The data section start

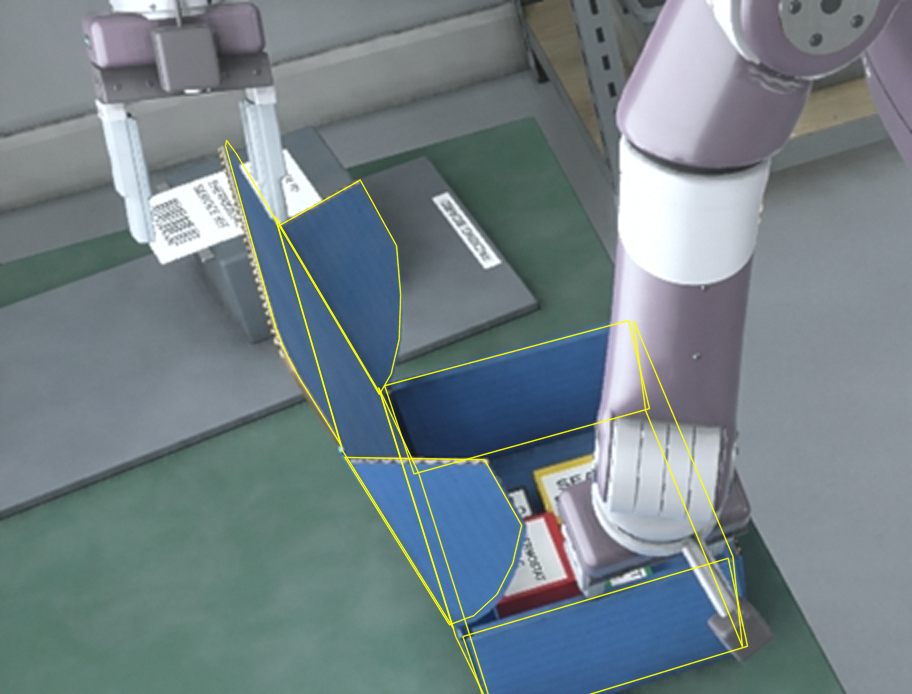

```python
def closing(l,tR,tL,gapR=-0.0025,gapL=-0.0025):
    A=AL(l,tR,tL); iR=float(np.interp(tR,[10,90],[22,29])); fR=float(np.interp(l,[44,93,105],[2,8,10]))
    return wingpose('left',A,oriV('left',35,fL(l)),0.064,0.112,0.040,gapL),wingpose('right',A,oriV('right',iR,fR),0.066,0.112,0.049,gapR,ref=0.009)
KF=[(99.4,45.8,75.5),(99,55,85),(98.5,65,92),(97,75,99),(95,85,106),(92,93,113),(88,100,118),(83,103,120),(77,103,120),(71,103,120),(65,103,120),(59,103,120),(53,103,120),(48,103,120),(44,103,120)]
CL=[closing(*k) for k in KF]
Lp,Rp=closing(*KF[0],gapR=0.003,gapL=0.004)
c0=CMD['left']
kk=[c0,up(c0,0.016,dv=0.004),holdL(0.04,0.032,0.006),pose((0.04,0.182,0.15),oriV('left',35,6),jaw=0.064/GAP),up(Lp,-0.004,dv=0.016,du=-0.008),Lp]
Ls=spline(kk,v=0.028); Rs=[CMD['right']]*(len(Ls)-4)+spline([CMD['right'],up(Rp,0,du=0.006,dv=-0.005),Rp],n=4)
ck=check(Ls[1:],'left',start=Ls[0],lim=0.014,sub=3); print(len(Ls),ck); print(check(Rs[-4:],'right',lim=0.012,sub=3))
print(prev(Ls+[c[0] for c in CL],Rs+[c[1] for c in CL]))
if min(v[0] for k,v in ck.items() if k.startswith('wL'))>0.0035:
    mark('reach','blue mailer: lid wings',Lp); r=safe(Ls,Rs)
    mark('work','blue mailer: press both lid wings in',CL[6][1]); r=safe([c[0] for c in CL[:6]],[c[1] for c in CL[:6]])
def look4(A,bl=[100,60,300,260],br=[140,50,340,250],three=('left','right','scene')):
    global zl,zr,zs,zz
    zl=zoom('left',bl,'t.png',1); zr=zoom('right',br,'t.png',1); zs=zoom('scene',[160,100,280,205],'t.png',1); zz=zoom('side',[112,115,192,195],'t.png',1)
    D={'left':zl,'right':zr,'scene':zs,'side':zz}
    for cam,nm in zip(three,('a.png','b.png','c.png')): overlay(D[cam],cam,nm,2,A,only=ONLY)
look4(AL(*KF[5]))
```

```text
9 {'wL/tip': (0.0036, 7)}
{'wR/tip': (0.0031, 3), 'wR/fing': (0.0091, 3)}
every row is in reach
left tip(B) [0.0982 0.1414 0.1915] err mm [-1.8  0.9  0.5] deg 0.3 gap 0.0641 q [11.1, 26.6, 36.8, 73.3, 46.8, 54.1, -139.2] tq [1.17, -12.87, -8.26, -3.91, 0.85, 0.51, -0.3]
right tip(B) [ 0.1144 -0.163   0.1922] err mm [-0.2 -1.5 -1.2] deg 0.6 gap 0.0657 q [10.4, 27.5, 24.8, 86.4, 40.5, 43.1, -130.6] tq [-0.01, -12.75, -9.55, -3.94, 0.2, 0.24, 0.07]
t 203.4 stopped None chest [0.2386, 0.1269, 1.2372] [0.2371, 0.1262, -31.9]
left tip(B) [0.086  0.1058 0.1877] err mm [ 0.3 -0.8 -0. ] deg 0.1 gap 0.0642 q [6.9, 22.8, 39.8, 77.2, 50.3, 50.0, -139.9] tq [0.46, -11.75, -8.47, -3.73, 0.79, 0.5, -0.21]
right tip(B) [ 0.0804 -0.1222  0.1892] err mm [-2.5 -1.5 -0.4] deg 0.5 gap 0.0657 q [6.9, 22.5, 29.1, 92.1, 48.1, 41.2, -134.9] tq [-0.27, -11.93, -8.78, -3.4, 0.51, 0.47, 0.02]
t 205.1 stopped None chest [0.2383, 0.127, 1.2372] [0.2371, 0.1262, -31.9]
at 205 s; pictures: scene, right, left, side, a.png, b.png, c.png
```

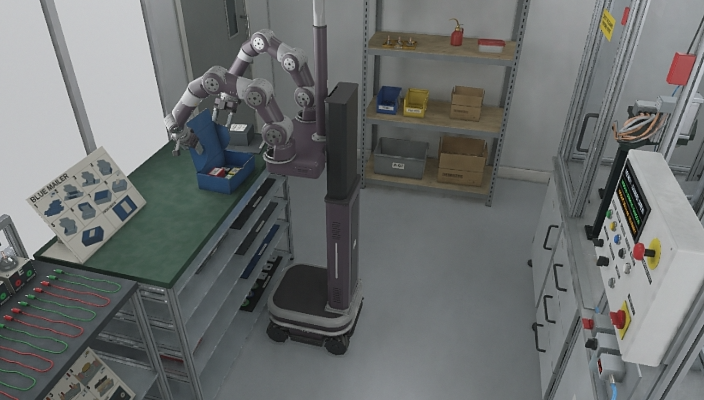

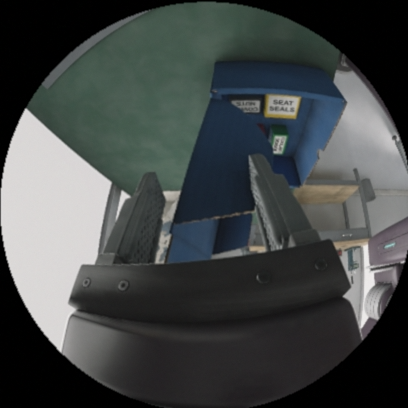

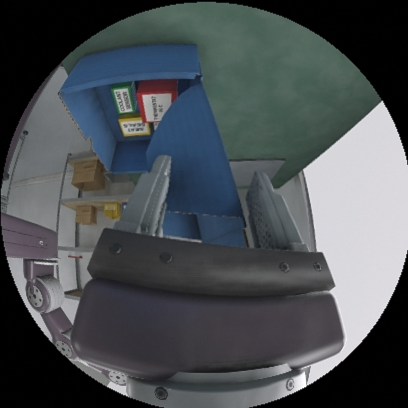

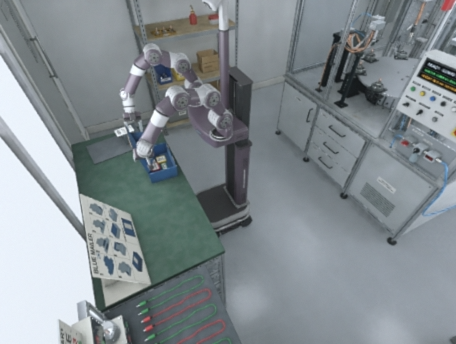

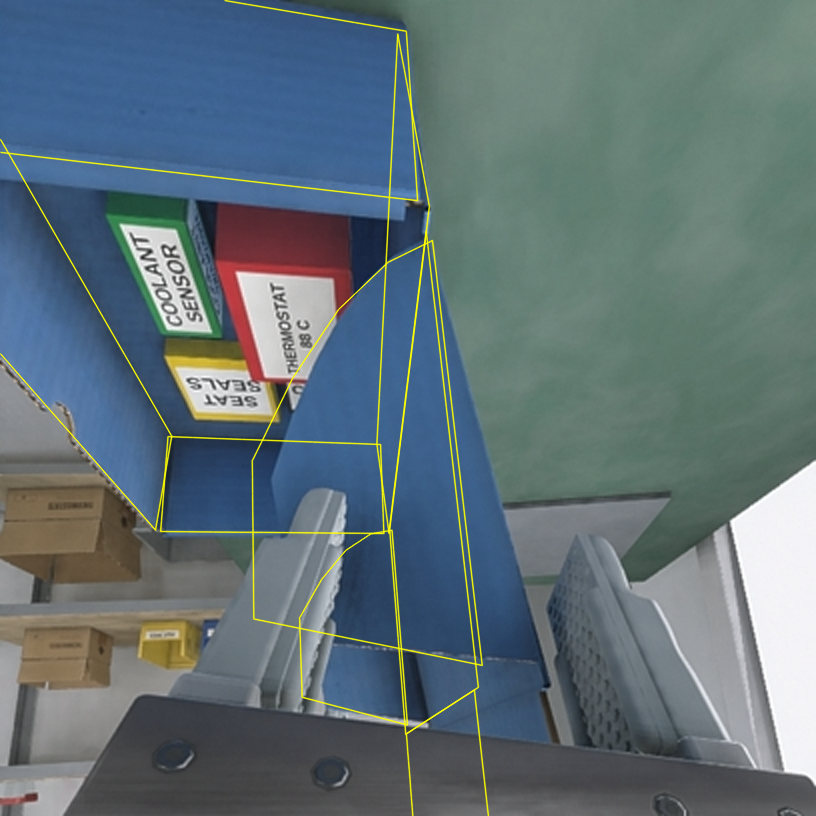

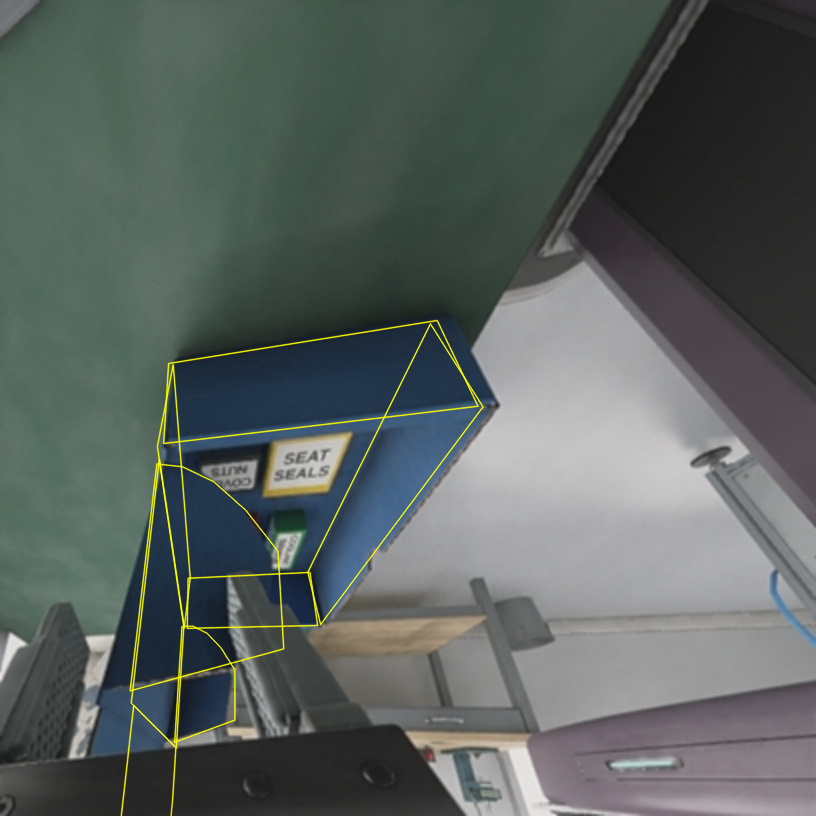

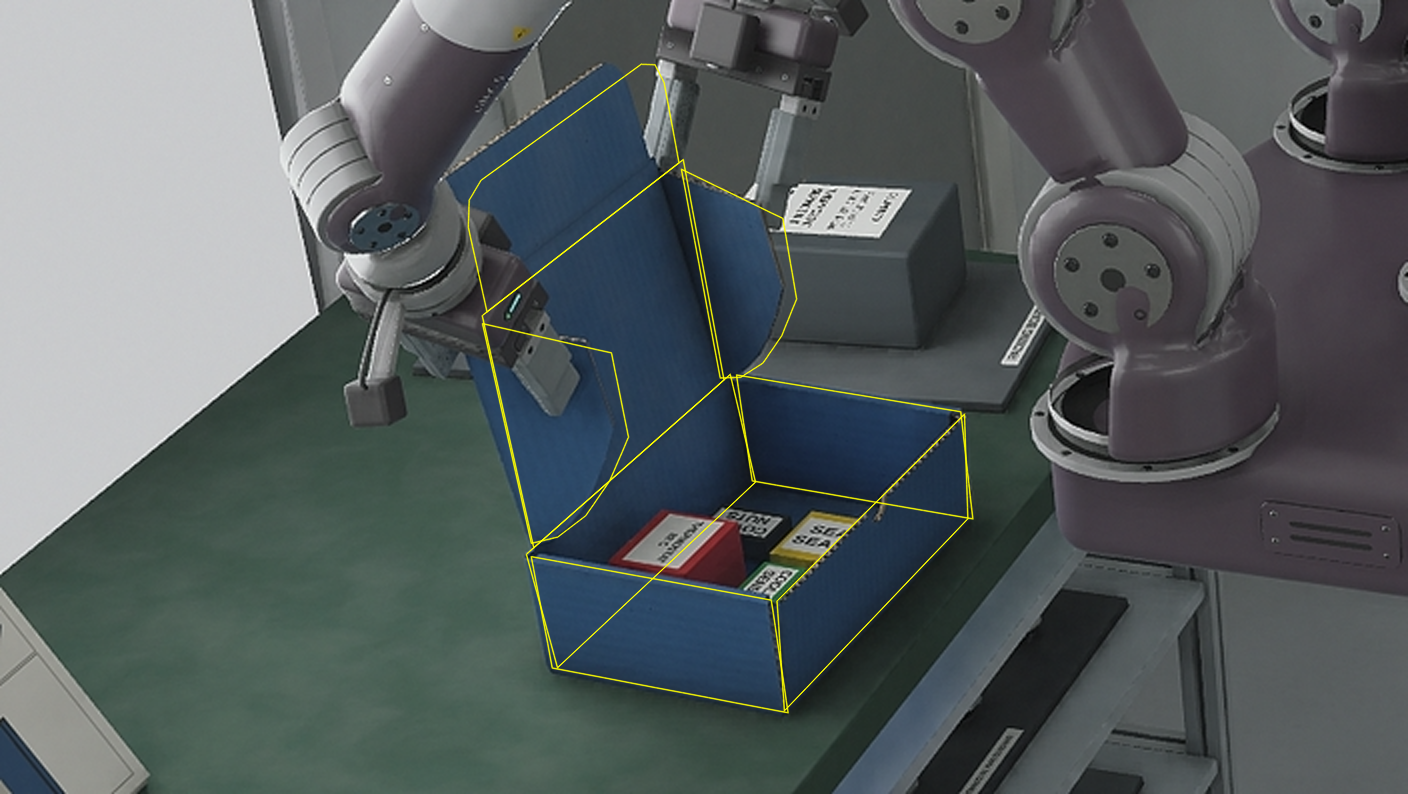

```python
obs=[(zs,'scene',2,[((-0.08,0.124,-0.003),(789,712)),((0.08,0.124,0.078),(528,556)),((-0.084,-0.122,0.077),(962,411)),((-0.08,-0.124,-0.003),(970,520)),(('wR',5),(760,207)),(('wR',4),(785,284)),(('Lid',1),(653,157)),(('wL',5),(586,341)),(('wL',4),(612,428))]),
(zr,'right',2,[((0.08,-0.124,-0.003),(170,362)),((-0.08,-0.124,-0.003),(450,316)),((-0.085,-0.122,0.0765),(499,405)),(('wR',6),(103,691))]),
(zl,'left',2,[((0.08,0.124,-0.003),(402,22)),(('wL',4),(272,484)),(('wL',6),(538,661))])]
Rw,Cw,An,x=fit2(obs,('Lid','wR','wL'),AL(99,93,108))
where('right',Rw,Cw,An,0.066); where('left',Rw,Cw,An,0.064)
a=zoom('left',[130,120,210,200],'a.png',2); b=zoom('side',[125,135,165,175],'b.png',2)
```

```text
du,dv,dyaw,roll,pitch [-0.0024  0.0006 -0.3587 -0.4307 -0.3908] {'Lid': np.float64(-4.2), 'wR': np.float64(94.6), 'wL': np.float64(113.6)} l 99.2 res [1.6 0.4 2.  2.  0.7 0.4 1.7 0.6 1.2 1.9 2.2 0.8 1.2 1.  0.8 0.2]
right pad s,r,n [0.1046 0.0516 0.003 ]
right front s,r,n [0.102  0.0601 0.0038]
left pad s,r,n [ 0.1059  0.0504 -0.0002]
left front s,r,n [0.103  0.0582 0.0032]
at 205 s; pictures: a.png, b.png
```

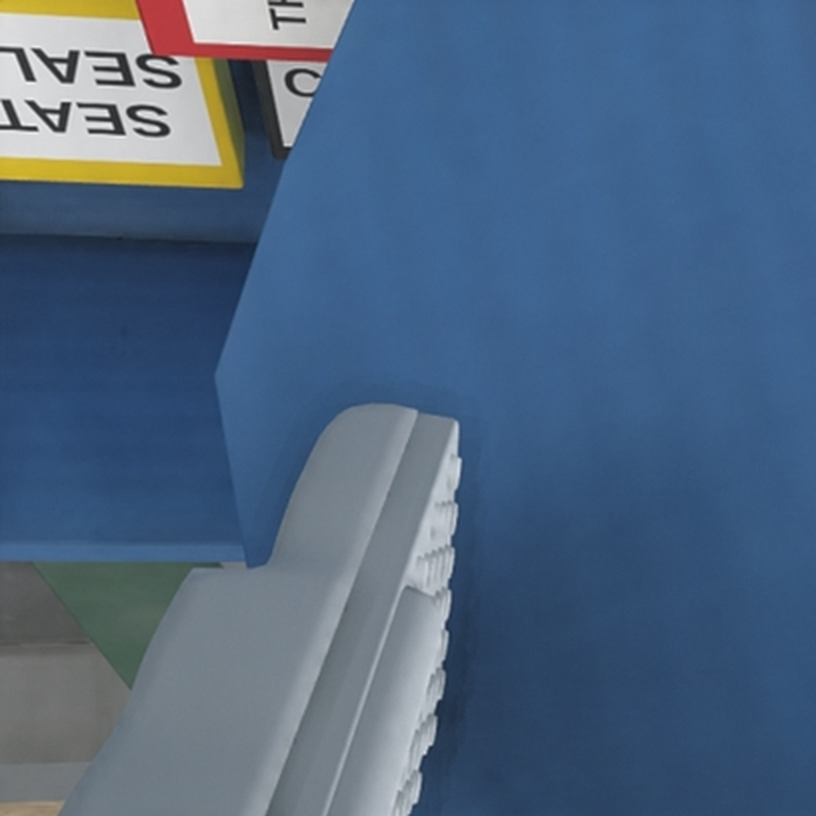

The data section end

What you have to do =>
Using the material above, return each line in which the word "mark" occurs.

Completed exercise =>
    mark('reach','blue mailer: lid wings',Lp); r=safe(Ls,Rs)
    mark('work','blue mailer: press both lid wings in',CL[6][1]); r=safe([c[0] for c in CL[:6]],[c[1] for c in CL[:6]])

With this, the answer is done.